Рассказывали старики еще и о чуме 1721 года, о появлении в Лангони знаменитого разбойника Мандрена и его шайки, а также о бунтах и волнениях в соседних городках, таких, как Сервьер, Сен-Шели и Мальзие, вызванных тем, что ученикам мастеров и подмастерьям за патент ремесленника и звание мастера установили слишком высокую плату. Но все это было нам известно лишь по рассказам старших...
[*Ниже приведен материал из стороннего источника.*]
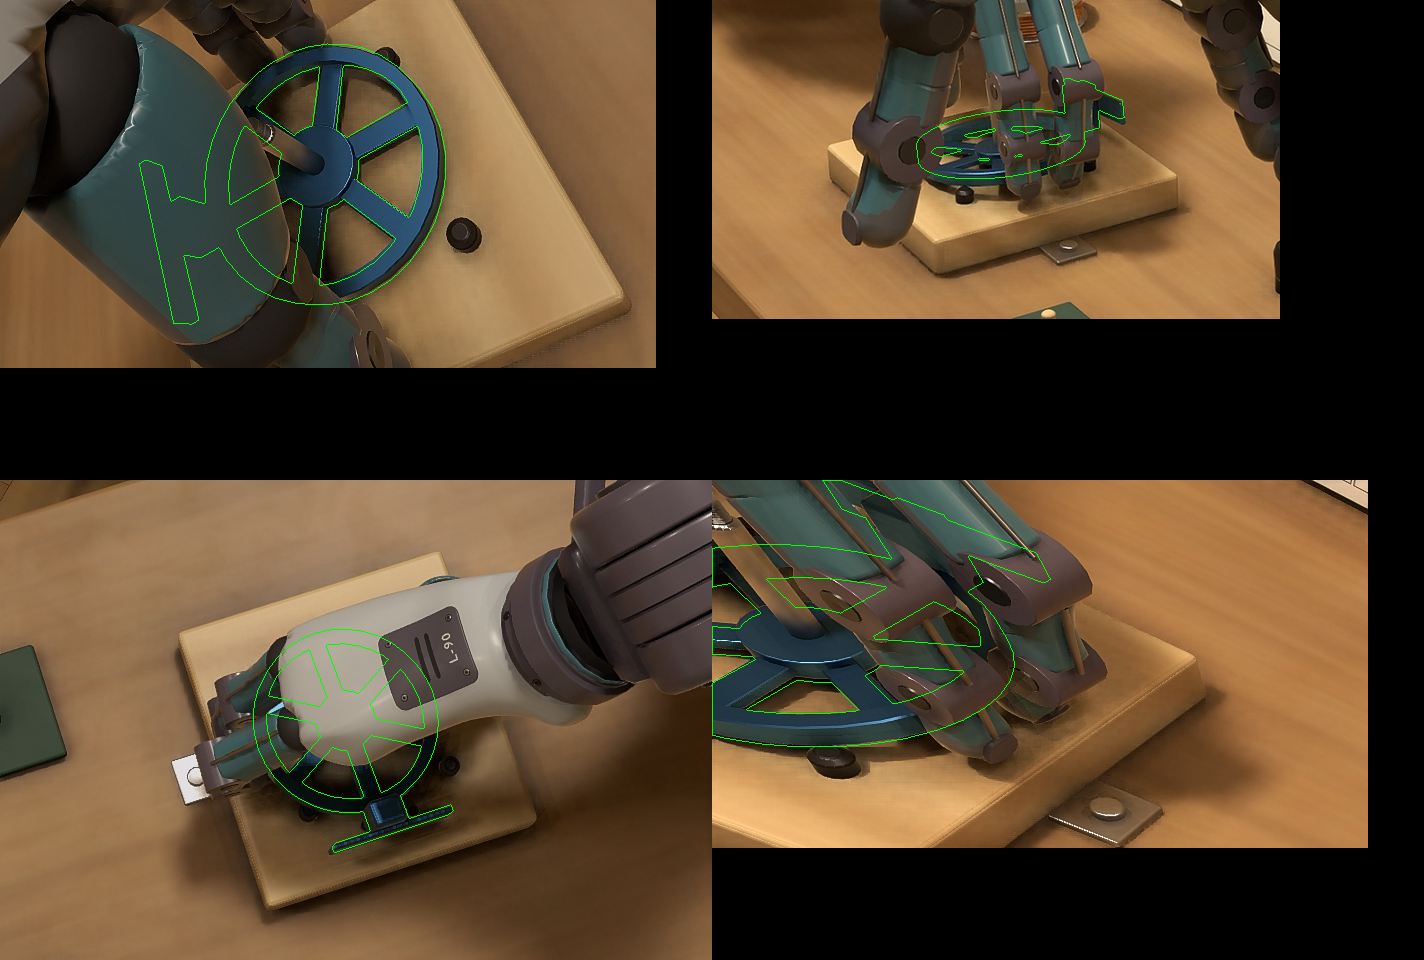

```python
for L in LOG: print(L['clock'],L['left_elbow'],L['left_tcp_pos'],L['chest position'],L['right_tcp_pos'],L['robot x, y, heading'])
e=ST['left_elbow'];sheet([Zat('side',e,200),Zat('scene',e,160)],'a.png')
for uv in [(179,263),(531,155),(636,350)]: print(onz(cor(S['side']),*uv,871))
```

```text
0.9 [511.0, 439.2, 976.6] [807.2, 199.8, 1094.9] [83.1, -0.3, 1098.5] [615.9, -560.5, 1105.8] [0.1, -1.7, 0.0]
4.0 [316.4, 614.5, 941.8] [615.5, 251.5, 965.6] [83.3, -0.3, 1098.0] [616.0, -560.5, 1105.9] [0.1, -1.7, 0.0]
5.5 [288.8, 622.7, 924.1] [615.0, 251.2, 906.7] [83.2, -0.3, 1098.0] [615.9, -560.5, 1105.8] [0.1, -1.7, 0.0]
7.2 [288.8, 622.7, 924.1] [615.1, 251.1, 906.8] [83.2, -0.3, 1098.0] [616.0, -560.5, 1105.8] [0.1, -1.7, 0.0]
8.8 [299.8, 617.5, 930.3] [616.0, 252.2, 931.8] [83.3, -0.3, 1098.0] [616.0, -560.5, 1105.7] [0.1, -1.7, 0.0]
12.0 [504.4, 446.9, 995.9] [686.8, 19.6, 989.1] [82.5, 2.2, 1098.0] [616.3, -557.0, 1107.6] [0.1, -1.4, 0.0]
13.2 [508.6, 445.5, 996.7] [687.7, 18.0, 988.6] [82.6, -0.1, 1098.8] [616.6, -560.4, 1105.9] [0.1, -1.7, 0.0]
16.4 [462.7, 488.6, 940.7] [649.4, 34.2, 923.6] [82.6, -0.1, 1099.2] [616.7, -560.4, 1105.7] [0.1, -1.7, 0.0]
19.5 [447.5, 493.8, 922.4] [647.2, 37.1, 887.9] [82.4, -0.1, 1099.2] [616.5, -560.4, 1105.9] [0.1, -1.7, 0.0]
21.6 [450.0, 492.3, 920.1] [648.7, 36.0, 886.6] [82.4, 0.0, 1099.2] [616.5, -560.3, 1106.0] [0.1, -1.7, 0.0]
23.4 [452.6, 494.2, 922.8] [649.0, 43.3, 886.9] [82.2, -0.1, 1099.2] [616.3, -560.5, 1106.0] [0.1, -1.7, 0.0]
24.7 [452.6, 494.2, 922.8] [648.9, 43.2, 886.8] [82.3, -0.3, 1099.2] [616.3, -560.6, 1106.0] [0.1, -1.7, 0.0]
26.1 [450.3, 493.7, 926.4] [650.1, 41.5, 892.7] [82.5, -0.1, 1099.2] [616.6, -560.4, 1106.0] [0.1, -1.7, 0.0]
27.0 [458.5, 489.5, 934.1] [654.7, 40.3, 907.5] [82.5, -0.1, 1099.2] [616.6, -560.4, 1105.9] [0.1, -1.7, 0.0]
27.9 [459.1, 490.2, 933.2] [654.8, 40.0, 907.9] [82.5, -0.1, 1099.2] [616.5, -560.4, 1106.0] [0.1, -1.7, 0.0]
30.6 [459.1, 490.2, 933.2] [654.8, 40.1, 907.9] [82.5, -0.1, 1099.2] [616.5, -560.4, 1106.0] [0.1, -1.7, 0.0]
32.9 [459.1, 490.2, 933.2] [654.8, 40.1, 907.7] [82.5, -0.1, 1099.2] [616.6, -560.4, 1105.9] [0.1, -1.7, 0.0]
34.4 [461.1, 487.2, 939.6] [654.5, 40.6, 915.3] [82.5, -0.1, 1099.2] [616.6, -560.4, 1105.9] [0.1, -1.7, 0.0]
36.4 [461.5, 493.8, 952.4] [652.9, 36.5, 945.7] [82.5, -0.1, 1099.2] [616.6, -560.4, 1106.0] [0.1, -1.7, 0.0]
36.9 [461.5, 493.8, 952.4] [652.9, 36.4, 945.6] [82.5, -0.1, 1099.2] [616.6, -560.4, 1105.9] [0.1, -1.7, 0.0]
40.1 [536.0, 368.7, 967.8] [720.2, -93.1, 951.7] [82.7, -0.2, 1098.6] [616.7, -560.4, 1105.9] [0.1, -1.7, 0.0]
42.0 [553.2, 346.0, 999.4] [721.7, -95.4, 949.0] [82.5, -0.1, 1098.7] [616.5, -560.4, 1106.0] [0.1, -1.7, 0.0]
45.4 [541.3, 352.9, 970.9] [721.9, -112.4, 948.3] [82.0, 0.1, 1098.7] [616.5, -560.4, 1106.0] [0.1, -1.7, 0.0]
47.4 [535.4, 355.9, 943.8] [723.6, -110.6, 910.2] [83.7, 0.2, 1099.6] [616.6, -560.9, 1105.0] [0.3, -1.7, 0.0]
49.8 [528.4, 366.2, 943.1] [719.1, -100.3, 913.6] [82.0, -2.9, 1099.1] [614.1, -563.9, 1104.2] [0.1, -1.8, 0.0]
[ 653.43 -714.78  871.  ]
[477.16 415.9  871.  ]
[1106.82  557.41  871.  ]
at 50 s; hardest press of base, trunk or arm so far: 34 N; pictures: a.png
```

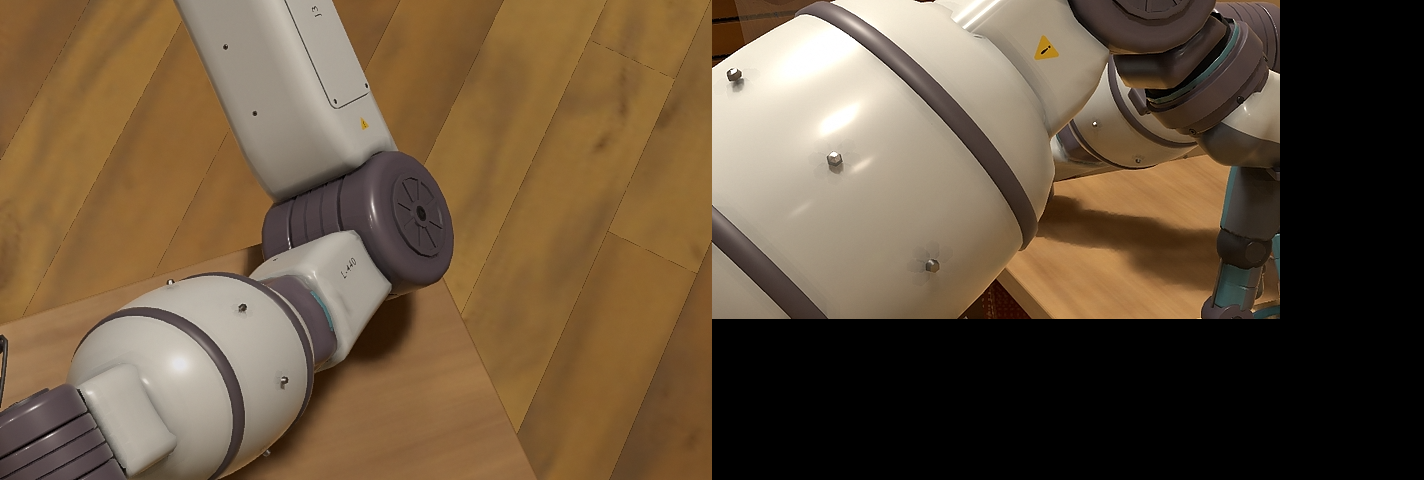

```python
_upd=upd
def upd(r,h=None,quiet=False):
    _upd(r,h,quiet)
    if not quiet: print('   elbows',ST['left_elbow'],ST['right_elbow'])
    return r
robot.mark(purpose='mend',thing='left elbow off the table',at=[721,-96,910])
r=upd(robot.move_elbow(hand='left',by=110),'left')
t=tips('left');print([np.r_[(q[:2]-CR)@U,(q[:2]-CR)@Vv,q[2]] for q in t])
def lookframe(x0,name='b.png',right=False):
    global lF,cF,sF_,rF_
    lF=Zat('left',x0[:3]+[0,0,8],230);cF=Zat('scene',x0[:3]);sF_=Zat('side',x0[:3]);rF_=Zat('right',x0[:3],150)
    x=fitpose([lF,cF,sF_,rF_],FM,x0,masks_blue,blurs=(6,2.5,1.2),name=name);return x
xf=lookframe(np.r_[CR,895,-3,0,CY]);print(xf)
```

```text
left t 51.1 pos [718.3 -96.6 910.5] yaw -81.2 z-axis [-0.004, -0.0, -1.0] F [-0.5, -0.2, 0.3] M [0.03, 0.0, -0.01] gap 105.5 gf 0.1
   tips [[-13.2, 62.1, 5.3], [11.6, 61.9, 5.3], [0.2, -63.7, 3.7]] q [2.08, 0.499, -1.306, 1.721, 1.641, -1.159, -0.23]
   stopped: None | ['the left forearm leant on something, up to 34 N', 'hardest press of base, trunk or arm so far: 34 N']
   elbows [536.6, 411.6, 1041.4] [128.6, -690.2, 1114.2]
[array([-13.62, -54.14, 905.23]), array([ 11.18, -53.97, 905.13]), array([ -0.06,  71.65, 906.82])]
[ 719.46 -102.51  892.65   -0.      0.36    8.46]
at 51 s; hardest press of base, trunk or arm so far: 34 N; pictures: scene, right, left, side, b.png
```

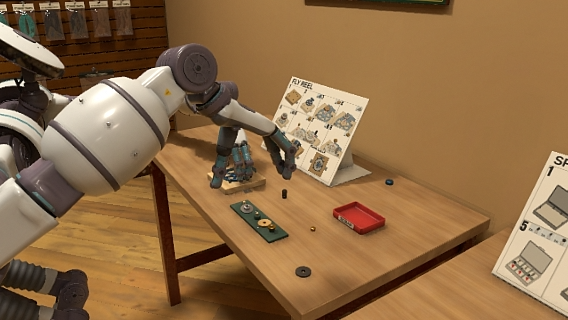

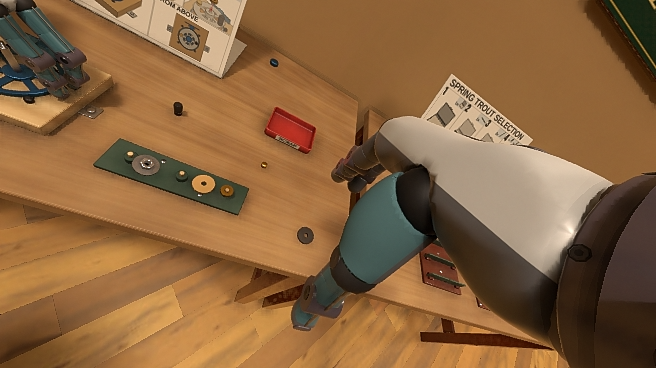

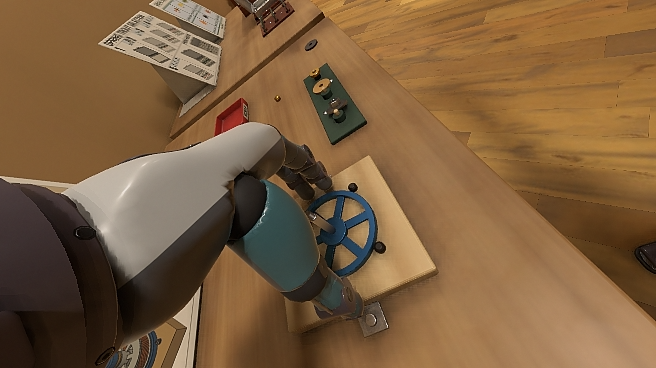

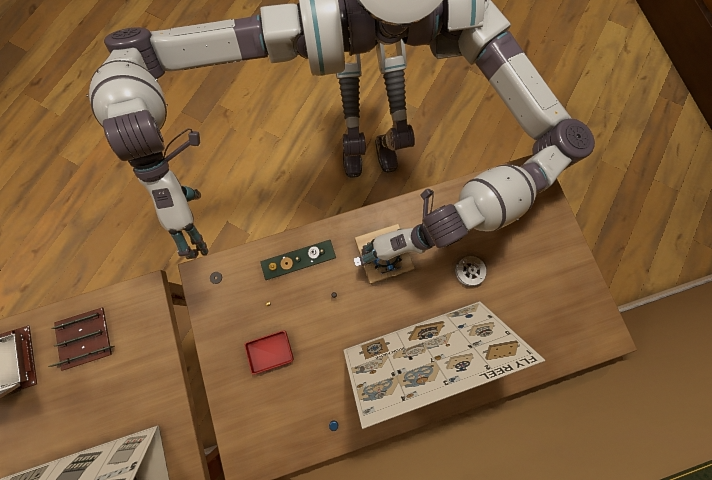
Недород 1748-1750 годов, напротив, оставил в умах моих сверстников ужасные воспоминания. Я был зачат и рожден в тот страшный период, я был, так сказать, дитя голода. Чтобы раздобыть зерна для сева и дотянуть до нового урожая, мой отец был вынужден продать двух коров (а в то время у него и было-то всего две). Матушка выносила меня, родила и выкормила, хотя и она, и отец, и моя сестренка Жюльена, после моего рождения оторванная от материнской груди, в течение долгих месяцев питались лишь овсяной кашей да травой. Она, моя матушка, превратилась в бледную тень, в тихое, незаметное, слабое, измученное существо и так никогда и не оправилась от потрясения. В те времена, когда начинается моя история, настоящей хозяйкой в доме, хранительницей очага стала моя старшая сестра Жюльена, оставившая матери право молиться и утешать детей, когда те прибегали к ней со своими синяками и обидами.